- Directed by: Ernst Marischka
- Written by: Ernst Marischka
- Based on: Season in Salzburg [de; fr] (operetta) by Kurt Feltz; Max Wallner;
- Produced by: Friedrich Erban [de]; Ernst Marischka;
- Starring: Johanna Matz; Adrian Hoven; Walter Müller;
- Cinematography: Sepp Ketterer
- Music by: Fred Raymond
- Release dates: 9 September 1952 (West Germany); 23 October 1952 (Austria);
- Running time: 102 min.
- Country: Austria
- Language: German

= Season in Salzburg (1952 film) =

1952 film

Season in Salzburg (Saison in Salzburg) is a 1952 Austrian musical film directed by Ernst Marischka and starring Johanna Matz, Adrian Hoven, and Walter Müller.
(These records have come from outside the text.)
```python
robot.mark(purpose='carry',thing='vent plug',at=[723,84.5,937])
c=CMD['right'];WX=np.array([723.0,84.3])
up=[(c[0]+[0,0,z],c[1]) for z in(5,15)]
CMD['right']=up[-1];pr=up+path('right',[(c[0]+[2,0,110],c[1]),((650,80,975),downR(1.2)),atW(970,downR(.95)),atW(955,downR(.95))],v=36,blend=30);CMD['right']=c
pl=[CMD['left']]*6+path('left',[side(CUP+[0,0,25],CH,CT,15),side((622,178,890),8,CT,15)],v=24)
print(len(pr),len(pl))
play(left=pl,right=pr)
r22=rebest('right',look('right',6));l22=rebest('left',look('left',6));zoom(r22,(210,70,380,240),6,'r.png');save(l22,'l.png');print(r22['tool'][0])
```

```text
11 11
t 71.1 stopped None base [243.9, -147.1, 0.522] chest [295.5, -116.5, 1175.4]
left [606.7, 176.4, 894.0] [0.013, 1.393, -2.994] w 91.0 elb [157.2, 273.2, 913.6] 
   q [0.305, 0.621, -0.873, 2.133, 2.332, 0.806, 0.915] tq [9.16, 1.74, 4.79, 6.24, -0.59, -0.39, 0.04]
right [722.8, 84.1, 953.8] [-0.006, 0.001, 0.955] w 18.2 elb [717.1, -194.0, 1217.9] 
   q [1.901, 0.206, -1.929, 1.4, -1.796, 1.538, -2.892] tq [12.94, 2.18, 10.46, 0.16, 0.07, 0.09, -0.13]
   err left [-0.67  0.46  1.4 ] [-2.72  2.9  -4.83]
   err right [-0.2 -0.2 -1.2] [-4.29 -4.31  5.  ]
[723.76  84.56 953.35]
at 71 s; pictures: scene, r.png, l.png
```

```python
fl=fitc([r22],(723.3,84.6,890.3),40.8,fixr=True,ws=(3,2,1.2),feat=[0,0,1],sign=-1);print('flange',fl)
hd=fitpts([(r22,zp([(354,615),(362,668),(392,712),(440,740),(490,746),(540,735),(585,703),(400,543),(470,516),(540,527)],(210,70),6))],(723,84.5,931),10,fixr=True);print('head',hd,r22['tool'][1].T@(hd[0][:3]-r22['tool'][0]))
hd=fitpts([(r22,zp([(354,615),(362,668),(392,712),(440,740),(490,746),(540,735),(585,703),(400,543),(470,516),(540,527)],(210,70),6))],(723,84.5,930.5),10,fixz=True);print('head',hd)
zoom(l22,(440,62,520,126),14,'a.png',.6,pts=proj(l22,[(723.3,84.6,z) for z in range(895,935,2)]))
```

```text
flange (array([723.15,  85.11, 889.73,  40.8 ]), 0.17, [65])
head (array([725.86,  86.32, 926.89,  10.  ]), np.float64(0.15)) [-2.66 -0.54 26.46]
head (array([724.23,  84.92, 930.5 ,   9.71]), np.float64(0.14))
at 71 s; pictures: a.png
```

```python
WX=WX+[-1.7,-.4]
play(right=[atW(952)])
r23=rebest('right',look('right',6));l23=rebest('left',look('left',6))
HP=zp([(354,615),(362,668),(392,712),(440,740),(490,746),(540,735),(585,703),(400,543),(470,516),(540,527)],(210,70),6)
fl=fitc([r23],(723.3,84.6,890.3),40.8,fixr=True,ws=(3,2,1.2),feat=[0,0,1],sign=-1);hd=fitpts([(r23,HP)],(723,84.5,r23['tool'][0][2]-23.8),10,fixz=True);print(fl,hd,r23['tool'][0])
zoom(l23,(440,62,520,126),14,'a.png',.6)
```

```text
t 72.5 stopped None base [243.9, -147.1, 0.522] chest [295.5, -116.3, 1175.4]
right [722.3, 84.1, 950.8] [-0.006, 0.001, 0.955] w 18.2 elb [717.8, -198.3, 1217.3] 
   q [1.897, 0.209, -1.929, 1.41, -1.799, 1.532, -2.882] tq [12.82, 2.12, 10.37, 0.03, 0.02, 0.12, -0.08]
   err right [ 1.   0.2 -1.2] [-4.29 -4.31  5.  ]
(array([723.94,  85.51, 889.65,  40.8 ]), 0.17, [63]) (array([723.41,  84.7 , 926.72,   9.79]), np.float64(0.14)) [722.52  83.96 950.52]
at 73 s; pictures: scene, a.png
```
It is based on the operetta Season in Salzburg by Fred Raymond, Kurt Feltz and Max Wallner.

==Synopsis==
During the musical season in Salzburg a number of misunderstandings occur, leading up to a happy ending for everyone involved.

== Bibliography ==
- Fritsche, Maria. Homemade Men in Postwar Austrian Cinema: Nationhood, Genre and Masculinity. Berghahn Books, 2013.